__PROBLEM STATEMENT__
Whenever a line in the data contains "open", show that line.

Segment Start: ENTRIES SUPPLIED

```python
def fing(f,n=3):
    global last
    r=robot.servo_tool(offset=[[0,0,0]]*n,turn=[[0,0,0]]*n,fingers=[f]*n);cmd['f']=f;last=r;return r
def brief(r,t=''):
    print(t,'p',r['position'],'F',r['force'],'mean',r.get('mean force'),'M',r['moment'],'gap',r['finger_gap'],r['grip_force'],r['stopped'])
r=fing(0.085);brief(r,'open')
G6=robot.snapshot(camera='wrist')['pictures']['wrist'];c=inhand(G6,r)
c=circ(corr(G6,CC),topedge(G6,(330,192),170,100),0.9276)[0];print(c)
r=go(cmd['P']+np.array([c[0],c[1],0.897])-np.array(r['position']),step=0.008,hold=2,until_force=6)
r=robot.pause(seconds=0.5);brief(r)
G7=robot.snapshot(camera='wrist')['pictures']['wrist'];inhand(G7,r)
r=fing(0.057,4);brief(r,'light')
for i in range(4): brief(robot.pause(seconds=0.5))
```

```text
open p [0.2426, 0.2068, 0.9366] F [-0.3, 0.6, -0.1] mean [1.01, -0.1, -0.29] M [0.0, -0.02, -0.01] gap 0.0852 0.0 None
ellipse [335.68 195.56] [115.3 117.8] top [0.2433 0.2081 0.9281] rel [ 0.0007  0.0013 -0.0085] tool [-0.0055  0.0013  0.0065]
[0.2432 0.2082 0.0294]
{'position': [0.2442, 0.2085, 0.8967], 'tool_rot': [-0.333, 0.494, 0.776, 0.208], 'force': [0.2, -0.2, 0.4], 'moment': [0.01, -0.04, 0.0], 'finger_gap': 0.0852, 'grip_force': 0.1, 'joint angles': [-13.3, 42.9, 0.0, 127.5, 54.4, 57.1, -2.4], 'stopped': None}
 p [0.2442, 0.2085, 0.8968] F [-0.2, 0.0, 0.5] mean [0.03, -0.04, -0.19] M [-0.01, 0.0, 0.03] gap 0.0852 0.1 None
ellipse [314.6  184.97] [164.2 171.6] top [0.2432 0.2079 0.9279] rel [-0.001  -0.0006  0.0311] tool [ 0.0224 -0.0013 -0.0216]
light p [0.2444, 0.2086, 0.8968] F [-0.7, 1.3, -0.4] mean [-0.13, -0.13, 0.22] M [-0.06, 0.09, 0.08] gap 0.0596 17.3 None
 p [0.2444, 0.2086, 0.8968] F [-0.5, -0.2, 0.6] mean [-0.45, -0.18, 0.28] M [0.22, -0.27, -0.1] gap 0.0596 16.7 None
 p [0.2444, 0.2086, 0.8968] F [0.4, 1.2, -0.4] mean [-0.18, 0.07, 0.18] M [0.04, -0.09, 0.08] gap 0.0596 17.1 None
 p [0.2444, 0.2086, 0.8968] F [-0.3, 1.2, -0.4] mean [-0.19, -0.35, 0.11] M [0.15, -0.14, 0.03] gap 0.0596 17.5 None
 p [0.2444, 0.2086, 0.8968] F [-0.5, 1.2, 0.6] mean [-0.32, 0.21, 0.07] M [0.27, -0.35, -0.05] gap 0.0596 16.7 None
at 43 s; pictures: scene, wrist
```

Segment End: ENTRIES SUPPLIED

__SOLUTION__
r=fing(0.085);brief(r,'open')
open p [0.2426, 0.2068, 0.9366] F [-0.3, 0.6, -0.1] mean [1.01, -0.1, -0.29] M [0.0, -0.02, -0.01] gap 0.0852 0.0 None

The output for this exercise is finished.